After the episode in Autauga County, my grandmother first moved to Mobile, where she lived with a cousin and subbed. My mother stayed with her grandparents during this time. My grandmother later moved to New York where she recieved a permanent teaching certificate. Deciding that she did not want to live in New York, she joined my Aunt Johnnie, my Aunt Bertie, and My Uncle Archie, her sisters and brother, who had since moved to Chicago and began teaching there. She would teach there for the remainder of her career.

In Chicago, my grandmother was one of the first three Black teachers sent to integrate the Northside. My grandmother said that when they told her she was going to the Northside, she just said her prayers and went on. When they sent my Aunt Earnestine to the white school in Alabama, she says that she cried like a baby for a week. That first winter that my grandmother taught on the Northside, some high school boys decided that they were going to get the Black teachers who had come to their schools. My grandmother says that she and the other two Black teachers would arrive and leave the school together. One evening as they were leaving the school, some boys were standing on the sidewalk in the direction they had to walk and had made a pile of snowballs that they intended to throw at them. My grandmother said she had had enough. She walked up to those boys and told them, "I did not get up at four o'clock this morning to come over here and have you throw snowballs at me! Not one snowball better hit me or either of these teachers or I swear before god I will tear up the Northside of Chicago and this school with it!" She said those boys dropped those snowballs an ran. She and her colleagues went on their way. Later in her career, when she was about to retire, her principal did something that irritated her.
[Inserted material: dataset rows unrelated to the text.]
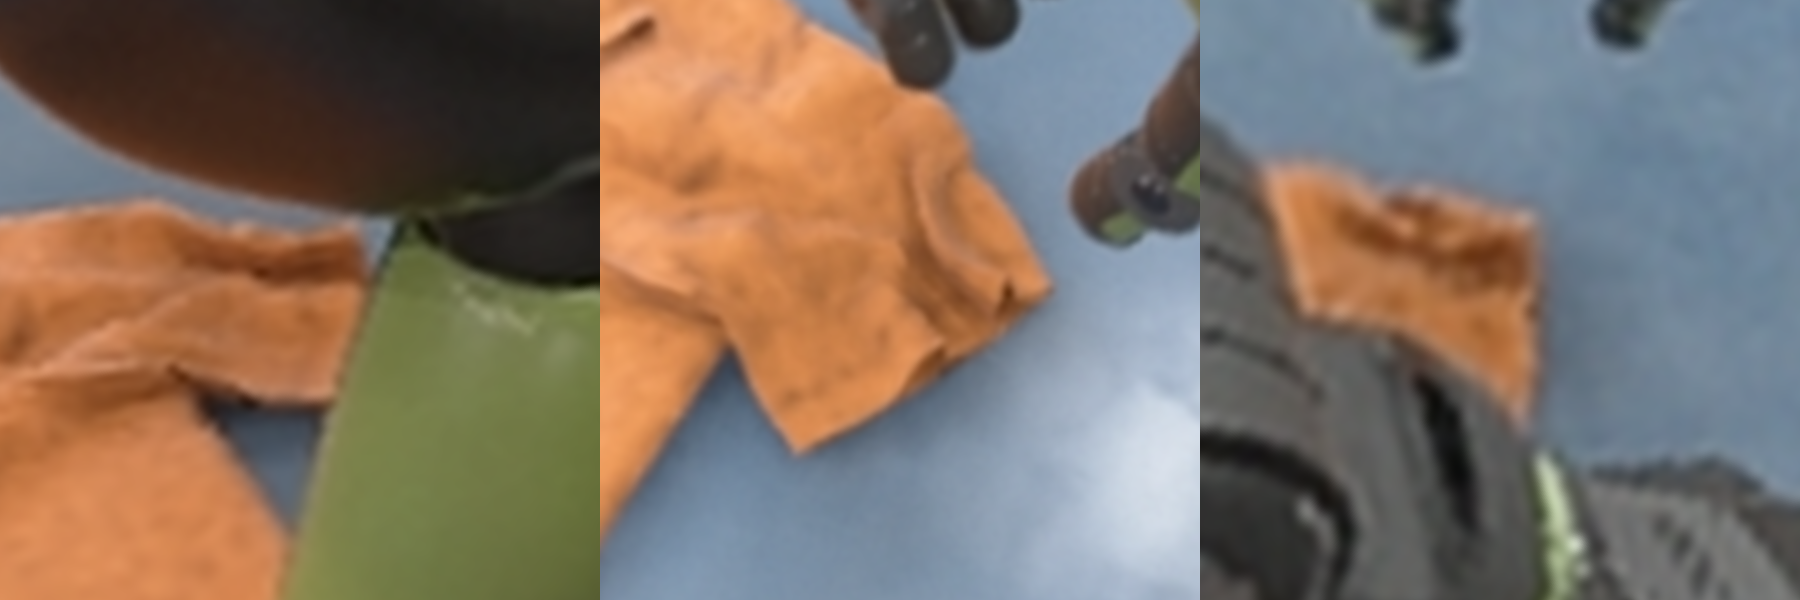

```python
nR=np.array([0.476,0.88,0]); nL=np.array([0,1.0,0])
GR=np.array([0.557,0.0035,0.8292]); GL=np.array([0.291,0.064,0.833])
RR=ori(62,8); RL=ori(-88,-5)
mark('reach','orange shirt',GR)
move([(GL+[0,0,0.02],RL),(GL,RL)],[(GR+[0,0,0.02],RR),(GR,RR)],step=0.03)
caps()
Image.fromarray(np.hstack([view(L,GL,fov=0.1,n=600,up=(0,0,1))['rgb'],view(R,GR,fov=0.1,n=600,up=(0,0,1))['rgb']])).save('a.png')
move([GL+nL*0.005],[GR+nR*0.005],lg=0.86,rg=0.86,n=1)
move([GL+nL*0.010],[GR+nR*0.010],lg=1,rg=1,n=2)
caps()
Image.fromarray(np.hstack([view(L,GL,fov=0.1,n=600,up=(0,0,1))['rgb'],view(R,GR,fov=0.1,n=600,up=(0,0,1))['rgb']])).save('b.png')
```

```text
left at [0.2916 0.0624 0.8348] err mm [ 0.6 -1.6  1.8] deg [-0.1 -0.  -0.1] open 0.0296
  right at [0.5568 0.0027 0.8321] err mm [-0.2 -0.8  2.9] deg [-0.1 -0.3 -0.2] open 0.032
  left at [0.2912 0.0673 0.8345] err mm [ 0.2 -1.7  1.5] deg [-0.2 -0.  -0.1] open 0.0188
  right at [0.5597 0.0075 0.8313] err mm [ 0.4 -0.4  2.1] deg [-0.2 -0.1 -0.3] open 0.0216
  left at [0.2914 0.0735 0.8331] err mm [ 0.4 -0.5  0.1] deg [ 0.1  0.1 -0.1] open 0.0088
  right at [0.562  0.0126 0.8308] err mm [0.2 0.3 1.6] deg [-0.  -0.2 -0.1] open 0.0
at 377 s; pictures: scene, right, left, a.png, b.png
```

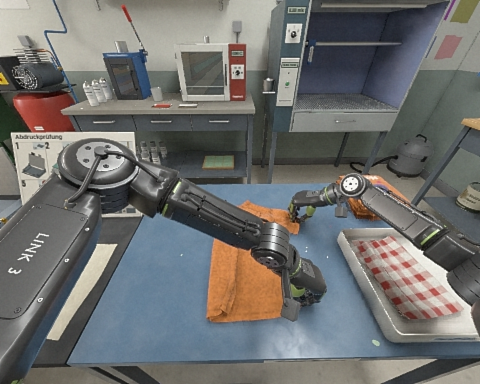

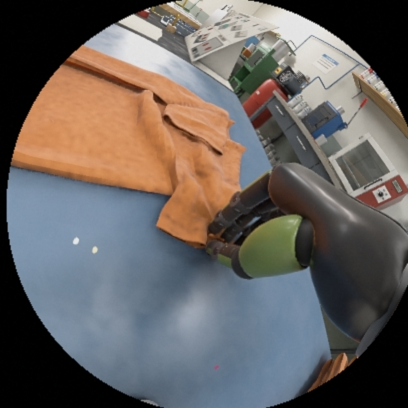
She said she had never taken a sick day and had enough leave that she simply moved back to Alabama and made him pay both her salary and a substitute and did not file for retirement until the following year.
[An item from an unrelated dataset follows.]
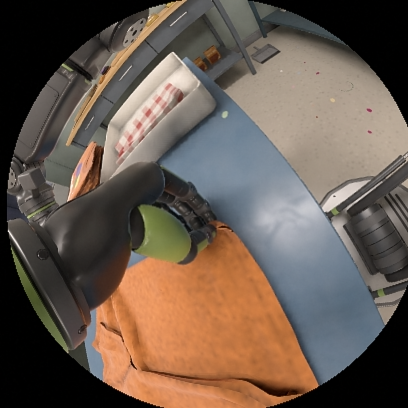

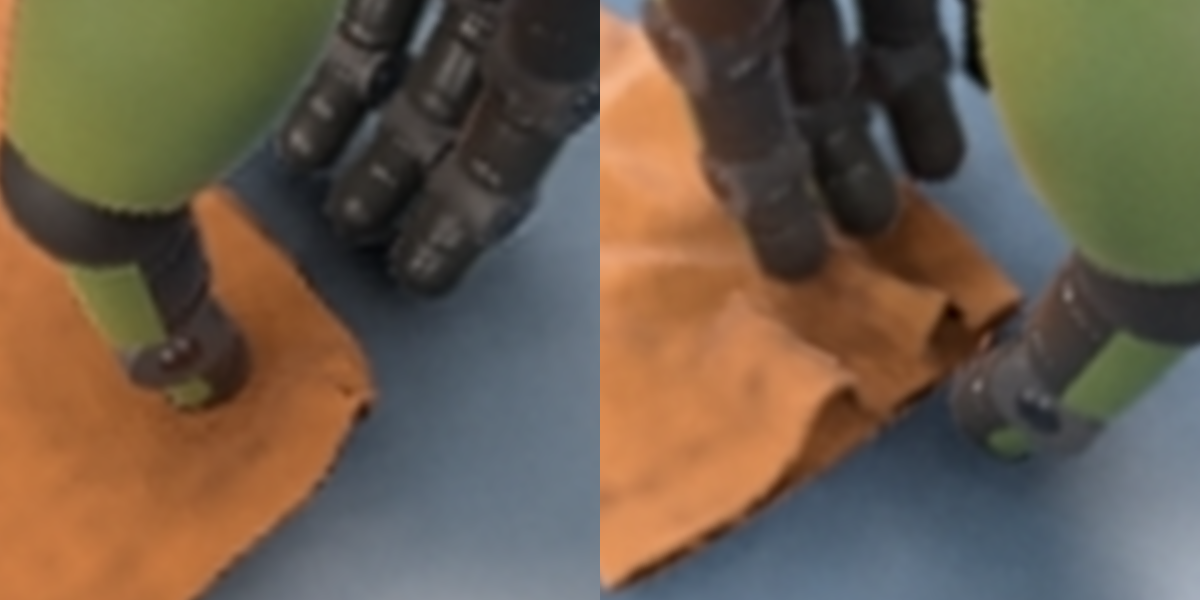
In 1955, my Uncle Lawrence, my grandmother's brother and the oldest of my great-grandparents boys, began his teaching career in Enterprise, Alabama. From the beginning, he was proactive in the school, holding competitive fundraising to have hardwood floors placed in the gym, starting after school programs for the children, and beginning a credit union for the teachers. The superintendent and principal did not like his activities, particularly the last two. When my uncle set about bringing the Head Start program into the Blackbelt region, he said his principal began trying to intimidate him. He said one day, the superintendent came into his classroom while he was teaching and went over to his desk where he was sitting and stood over him, trying to cower over him. My uncle said the man asked him, " Who do you work for?" My uncle replied, "Who do you think I work for?" After a few minutes of this, my uncle said he slid his hand back as if he were going for his drawer where it was known that he kept a knife. He said that man got scared and backed down. My uncle told him, "Don't you ever come into my classroom and speak to me like that again before my children because I will stick my foot so far up your butt you'll wear it home." He said that man got out of his classroom right quick and he never heard from him again.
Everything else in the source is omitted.